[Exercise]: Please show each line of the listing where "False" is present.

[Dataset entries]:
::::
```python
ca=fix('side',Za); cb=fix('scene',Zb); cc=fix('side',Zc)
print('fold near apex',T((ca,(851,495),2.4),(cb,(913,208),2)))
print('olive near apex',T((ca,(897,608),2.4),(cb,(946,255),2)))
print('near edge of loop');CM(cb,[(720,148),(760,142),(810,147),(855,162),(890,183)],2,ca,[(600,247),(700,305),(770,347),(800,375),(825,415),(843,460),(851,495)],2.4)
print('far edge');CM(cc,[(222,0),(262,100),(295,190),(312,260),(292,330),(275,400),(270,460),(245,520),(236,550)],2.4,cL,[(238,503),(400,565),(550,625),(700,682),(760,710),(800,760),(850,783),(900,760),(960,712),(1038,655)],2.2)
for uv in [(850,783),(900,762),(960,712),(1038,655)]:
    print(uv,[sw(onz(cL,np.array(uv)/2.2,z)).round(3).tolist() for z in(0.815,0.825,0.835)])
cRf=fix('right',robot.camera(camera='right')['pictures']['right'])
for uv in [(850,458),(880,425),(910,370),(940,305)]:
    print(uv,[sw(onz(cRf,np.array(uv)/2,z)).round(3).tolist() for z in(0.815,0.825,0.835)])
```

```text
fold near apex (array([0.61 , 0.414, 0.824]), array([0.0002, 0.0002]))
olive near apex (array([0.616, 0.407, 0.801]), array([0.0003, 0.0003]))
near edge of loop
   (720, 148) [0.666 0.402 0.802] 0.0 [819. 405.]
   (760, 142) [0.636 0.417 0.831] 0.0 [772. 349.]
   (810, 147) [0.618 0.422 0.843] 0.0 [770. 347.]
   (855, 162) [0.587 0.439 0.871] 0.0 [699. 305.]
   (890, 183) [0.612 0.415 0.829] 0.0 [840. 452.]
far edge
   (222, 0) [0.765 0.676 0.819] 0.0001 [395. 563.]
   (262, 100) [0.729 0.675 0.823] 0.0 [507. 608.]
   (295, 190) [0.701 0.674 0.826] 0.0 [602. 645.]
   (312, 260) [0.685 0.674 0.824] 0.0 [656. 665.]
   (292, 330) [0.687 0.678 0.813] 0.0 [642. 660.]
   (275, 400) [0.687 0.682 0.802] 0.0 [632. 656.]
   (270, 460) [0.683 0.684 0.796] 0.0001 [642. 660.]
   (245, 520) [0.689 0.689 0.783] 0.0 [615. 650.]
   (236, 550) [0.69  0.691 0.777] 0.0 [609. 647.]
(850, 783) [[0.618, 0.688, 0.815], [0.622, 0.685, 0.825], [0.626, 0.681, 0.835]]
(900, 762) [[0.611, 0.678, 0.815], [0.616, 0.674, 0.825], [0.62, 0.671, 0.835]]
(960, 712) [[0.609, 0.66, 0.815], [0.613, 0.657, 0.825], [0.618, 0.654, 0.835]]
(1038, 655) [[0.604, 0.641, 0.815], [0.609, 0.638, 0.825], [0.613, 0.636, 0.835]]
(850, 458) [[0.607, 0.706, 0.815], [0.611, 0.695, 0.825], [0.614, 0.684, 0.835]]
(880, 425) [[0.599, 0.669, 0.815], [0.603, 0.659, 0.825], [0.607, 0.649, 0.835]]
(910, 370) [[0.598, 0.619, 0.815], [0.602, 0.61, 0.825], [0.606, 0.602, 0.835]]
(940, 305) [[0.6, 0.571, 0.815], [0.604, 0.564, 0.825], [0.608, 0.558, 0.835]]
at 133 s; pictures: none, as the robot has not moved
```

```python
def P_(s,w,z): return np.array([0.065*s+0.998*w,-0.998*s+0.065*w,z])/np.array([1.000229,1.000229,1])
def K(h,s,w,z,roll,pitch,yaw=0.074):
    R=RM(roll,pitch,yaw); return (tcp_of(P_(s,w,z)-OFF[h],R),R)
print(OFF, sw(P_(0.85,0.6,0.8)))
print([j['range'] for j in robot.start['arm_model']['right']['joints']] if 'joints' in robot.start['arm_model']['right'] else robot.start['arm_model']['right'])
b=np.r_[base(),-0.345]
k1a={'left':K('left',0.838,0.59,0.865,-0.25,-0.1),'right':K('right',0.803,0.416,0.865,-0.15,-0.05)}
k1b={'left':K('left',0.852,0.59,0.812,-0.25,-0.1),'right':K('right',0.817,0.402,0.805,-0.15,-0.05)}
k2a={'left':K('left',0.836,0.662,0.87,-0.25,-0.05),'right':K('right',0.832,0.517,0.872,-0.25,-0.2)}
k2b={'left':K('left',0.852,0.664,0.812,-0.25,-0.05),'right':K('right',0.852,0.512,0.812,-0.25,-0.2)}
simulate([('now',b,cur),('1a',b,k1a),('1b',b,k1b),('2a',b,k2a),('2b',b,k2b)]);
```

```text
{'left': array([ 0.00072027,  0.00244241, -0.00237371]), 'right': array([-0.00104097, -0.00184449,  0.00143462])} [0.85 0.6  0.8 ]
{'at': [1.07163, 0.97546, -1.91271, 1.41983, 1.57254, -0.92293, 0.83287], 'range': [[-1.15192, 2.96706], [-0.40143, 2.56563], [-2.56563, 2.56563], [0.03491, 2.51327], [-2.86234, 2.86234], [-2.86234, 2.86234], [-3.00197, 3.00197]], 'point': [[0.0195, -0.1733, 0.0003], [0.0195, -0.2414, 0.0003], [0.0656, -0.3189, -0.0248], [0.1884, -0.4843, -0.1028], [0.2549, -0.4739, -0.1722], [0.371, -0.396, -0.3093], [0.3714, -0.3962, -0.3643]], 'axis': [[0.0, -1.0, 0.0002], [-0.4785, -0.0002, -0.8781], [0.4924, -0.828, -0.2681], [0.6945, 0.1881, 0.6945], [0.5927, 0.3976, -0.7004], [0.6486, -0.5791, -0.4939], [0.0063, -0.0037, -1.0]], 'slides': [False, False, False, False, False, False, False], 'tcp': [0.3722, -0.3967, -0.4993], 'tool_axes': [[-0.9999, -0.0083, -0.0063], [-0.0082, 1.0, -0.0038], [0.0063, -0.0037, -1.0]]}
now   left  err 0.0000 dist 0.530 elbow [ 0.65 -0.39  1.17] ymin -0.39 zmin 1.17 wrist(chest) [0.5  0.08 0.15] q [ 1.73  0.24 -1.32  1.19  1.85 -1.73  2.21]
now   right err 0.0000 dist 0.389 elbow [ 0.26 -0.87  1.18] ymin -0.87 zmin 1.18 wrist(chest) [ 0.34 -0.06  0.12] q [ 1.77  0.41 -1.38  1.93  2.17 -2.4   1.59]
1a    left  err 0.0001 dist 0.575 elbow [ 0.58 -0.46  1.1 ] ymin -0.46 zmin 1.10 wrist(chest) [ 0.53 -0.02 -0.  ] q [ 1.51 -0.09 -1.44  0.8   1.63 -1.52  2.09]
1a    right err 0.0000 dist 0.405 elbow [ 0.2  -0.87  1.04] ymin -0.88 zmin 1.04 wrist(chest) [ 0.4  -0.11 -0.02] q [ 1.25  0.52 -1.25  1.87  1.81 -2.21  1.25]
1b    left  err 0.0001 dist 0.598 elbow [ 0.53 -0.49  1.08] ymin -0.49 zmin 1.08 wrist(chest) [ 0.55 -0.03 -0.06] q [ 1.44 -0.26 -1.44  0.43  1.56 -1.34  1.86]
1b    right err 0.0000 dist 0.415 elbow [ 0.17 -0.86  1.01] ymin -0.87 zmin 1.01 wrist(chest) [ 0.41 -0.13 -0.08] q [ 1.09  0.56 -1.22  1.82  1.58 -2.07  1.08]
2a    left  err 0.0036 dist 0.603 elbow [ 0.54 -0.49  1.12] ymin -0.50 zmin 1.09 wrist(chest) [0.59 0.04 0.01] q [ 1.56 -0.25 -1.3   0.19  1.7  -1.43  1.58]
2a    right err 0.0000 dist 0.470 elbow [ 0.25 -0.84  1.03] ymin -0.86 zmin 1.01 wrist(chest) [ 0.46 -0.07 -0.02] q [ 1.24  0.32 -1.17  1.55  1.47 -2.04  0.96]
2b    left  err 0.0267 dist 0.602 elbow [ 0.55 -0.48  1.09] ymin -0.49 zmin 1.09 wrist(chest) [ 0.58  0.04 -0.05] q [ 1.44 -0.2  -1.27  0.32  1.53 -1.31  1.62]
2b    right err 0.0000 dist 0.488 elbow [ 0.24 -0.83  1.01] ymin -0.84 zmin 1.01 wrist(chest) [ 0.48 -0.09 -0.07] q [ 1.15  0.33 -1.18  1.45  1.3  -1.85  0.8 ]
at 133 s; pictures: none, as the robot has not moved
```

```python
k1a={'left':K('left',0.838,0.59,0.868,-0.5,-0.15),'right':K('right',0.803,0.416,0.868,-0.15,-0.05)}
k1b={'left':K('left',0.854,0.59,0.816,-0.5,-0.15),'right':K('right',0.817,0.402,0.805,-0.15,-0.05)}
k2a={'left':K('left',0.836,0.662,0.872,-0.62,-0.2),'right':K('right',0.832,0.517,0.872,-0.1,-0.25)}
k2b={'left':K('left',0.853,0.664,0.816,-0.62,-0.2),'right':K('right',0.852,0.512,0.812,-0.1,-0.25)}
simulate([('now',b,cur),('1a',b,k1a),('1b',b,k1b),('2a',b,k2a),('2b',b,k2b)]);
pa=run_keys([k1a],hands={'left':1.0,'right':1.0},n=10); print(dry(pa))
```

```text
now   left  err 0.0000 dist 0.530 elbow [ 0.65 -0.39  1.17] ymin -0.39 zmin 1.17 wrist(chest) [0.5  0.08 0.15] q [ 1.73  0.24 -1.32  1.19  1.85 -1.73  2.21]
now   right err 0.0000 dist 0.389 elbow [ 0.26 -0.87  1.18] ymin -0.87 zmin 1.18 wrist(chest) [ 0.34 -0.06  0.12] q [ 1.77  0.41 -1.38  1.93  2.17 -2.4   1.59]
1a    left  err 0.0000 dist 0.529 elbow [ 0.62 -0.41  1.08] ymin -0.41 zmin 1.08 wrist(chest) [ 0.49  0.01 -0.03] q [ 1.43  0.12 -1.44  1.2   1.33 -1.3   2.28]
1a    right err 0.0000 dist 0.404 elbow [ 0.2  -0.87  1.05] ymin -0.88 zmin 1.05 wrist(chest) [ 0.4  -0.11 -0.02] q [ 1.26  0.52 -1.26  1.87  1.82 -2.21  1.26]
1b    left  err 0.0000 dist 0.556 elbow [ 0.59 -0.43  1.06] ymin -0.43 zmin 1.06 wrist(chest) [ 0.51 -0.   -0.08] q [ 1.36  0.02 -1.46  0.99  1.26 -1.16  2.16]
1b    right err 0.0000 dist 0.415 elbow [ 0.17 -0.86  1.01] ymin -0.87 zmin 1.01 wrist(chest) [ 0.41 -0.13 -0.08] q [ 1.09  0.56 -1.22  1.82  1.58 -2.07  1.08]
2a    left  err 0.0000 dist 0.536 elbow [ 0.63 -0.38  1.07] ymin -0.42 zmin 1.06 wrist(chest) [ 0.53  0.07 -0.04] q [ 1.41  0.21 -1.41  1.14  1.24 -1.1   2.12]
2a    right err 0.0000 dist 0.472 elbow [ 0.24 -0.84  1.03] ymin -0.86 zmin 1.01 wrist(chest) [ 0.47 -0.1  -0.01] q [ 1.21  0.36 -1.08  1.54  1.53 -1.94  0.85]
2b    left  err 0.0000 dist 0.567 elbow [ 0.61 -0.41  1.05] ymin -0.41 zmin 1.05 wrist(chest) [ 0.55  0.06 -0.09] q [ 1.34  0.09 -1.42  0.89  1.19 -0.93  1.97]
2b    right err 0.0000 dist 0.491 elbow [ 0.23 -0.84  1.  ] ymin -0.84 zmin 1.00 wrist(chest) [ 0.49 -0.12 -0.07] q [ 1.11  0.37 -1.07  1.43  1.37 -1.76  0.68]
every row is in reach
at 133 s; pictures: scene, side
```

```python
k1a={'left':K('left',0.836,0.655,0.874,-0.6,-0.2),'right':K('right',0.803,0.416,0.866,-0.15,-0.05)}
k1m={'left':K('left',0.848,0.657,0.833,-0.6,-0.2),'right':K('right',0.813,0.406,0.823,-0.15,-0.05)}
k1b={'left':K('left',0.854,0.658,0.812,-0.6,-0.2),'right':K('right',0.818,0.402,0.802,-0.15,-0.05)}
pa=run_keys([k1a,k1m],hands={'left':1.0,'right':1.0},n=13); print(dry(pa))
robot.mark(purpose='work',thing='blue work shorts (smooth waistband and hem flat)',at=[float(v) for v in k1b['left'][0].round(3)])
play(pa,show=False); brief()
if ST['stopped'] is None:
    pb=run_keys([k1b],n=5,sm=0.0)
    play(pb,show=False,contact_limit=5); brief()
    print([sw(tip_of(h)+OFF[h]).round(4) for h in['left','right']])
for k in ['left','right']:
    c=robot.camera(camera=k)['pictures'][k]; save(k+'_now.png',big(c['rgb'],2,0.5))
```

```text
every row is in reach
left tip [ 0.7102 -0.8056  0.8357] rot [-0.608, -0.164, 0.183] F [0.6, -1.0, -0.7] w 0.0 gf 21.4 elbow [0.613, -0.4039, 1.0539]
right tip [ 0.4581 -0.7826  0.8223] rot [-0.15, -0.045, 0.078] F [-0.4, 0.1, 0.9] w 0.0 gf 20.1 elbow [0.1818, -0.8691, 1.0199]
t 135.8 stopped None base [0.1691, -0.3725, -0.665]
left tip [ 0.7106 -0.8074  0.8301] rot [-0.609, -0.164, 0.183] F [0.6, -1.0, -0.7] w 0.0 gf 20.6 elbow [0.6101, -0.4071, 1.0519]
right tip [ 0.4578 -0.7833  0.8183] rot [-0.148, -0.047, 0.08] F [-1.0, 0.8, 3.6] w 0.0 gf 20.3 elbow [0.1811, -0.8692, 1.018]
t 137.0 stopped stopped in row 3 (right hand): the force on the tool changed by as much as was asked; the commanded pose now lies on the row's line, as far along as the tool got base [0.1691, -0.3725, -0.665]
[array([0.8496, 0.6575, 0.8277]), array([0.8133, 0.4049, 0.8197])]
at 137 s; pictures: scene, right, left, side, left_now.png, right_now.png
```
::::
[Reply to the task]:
{'at': [1.07163, 0.97546, -1.91271, 1.41983, 1.57254, -0.92293, 0.83287], 'range': [[-1.15192, 2.96706], [-0.40143, 2.56563], [-2.56563, 2.56563], [0.03491, 2.51327], [-2.86234, 2.86234], [-2.86234, 2.86234], [-3.00197, 3.00197]], 'point': [[0.0195, -0.1733, 0.0003], [0.0195, -0.2414, 0.0003], [0.0656, -0.3189, -0.0248], [0.1884, -0.4843, -0.1028], [0.2549, -0.4739, -0.1722], [0.371, -0.396, -0.3093], [0.3714, -0.3962, -0.3643]], 'axis': [[0.0, -1.0, 0.0002], [-0.4785, -0.0002, -0.8781], [0.4924, -0.828, -0.2681], [0.6945, 0.1881, 0.6945], [0.5927, 0.3976, -0.7004], [0.6486, -0.5791, -0.4939], [0.0063, -0.0037, -1.0]], 'slides': [False, False, False, False, False, False, False], 'tcp': [0.3722, -0.3967, -0.4993], 'tool_axes': [[-0.9999, -0.0083, -0.0063], [-0.0082, 1.0, -0.0038], [0.0063, -0.0037, -1.0]]}
play(pa,show=False); brief()
    play(pb,show=False,contact_limit=5); brief()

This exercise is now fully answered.